3. Elevator system according to claim 1 or 2, characterized in that
each local shaft (17, 18, 19) contains at least an elevator car
(22) traveling in the shaft and the required elevator ropes
(24).
4. Elevator system according to claim 1, 2 or 3, characterized in
that, in addition to the elevator car and hoisting ropes, each
local shaft (17, 18, 19) contains and elevator machine (23) driving
the elevator and a counterweight (28).
5. Elevator system according to claim 3 or 4, characterized in that
the elevator car (22), elevator ropes (24) and counter-weight (28)

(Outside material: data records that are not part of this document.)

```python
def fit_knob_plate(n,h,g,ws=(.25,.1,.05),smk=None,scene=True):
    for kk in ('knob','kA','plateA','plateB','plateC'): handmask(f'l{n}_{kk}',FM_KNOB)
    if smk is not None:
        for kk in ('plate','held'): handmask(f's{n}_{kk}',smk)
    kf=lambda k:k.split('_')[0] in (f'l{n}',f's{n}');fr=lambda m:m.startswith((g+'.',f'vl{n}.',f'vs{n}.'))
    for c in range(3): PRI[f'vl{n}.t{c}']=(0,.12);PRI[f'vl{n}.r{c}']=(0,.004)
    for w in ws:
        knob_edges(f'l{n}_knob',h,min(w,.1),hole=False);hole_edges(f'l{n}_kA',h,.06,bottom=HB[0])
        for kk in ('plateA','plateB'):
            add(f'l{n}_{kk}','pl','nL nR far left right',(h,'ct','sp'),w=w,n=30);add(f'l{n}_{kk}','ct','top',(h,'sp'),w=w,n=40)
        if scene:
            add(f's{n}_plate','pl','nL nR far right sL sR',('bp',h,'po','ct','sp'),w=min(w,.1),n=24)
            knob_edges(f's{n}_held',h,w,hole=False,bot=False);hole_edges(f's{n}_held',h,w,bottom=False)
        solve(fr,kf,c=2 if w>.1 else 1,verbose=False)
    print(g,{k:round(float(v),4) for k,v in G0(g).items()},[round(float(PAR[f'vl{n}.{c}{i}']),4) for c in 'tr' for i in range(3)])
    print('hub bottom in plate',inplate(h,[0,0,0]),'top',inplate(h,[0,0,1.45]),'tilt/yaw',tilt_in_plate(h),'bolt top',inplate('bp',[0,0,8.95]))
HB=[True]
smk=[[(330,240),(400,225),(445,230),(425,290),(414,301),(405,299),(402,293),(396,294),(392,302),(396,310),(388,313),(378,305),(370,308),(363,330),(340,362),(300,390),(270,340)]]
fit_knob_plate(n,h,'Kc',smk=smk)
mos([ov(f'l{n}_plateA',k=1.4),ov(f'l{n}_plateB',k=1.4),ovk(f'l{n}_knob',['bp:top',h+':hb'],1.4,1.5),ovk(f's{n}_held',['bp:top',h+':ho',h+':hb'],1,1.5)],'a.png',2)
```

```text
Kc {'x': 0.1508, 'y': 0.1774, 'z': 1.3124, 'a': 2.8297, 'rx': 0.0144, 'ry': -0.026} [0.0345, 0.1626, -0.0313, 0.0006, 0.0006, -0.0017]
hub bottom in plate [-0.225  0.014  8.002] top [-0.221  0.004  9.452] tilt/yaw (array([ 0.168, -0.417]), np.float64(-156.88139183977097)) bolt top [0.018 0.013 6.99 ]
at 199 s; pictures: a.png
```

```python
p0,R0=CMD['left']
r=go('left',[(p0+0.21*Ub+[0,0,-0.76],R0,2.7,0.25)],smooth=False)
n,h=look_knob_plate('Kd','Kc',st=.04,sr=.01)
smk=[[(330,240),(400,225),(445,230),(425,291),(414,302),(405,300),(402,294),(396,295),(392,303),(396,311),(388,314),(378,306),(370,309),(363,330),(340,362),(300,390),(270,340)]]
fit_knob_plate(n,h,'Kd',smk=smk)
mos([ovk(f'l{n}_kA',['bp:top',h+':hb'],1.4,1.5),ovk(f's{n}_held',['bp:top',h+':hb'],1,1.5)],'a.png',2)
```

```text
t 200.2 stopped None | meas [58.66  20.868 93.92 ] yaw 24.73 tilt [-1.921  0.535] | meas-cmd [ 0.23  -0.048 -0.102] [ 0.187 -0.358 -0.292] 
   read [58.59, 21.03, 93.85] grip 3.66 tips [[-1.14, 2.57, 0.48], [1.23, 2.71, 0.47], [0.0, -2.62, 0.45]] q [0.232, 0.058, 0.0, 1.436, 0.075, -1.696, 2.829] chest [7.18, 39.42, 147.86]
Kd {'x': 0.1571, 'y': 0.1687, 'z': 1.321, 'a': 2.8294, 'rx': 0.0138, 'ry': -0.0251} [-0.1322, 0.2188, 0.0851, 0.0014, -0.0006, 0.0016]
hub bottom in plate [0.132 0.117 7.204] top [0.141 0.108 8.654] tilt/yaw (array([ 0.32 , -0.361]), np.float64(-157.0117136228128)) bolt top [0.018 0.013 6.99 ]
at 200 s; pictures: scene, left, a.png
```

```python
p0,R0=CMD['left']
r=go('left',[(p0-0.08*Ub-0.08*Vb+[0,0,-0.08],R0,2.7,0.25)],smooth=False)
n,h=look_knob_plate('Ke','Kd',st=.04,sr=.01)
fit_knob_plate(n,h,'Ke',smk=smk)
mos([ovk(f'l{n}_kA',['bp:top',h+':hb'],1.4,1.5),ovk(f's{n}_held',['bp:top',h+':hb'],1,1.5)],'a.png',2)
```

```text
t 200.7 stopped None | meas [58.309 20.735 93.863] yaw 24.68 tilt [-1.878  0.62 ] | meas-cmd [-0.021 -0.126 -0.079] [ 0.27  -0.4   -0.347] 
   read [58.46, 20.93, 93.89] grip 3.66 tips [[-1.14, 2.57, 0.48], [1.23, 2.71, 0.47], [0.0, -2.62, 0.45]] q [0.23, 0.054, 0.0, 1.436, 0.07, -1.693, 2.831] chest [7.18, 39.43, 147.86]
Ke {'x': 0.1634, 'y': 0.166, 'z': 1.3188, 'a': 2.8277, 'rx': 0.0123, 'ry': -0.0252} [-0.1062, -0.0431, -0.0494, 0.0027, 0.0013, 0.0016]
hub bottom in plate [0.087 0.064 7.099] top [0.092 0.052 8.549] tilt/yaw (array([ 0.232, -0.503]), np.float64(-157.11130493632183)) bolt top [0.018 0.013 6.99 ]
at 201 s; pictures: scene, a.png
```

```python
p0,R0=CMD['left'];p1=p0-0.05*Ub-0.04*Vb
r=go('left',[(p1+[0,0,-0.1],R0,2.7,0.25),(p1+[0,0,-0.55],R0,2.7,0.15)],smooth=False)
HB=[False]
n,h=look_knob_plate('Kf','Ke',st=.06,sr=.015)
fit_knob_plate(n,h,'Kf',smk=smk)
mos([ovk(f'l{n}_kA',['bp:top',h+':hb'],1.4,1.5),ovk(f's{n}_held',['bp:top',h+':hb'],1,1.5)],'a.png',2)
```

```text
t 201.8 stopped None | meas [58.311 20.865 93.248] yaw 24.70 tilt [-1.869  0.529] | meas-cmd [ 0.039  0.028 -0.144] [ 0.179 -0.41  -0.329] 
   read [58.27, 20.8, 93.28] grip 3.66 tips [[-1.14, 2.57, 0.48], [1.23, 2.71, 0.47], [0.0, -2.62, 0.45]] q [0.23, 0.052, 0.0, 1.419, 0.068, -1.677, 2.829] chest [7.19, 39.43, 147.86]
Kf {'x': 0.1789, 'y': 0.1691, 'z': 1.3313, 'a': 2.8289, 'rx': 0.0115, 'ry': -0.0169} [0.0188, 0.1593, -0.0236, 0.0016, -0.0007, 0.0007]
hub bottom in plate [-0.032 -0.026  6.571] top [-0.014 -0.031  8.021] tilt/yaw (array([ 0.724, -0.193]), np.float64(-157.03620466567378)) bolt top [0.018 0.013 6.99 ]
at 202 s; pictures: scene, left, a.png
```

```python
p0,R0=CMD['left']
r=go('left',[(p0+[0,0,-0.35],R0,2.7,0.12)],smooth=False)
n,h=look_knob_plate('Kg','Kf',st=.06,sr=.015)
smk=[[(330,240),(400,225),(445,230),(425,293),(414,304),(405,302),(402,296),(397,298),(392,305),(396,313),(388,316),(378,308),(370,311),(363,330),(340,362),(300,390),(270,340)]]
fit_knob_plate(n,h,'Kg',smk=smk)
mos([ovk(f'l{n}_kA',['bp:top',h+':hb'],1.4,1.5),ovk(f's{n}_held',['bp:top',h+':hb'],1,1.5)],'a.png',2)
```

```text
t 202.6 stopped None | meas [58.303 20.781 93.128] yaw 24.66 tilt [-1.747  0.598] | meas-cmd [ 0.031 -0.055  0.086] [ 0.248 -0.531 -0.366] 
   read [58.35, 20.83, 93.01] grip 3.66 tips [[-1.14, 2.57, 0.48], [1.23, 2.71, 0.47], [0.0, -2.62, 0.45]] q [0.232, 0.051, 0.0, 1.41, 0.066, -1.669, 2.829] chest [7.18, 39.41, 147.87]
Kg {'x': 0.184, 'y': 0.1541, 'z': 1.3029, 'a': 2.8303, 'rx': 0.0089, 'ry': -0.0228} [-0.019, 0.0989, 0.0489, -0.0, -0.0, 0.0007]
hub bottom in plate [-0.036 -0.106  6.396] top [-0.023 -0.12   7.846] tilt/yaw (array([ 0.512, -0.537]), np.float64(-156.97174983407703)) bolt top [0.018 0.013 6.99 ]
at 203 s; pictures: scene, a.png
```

in each local shaft (17, 18, 19) are fitted to operate within the
area of their own local shaft only.
6. Elevator system according to any one of the preceding claims,
characterized in that the elevator machine (23) of the elevator
operating in each local shaft (17, 18, 19) is mounted in the upper
part of the shaft space near the upper end of the local shaft (17,
18, 19).
7. Elevator system according to any one of the preceding claims,
characterized in that the elevator machine (23) in the local shaft
(17, 18, 19) is mounted in the space between the elevator car (22)
traveling in the shaft and a shaft wall.
8. Elevator system according to any one of the preceding claims,
characterized in that each transfer level (8, 8a) comprises an
upper and a lower transfer floor so that each lower transfer floor
is the highest floor for the elevator car (22) operating in the
local shaft (17, 18) that arrives at it and departs from it in
downward direction, and that each upper transfer floor is the
lowest floor for the elevator car (22) operating in the local shaft
(18, 19) that arrives at it and departs in the upward
direction.
9. Elevator system according to any one of the preceding claims,
characterized in that the elevator shaft is provided with a
supporting structure (25) placed between the local shafts (17, 18,
19) and so implemented that it forms a shaft bottom for the
elevator immediately above it and separates from each other the
local shafts (17, 18, 19) situated one above the other.
10. Elevator system according to claim 9, characterized in that the
supporting structure (25) is so positioned between the local shafts
(17, 18, 19) situated one above the other that, when the elevator
car (22) is at its highest position, a free space of sufficient
height between the supporting structure and the elevator car (22)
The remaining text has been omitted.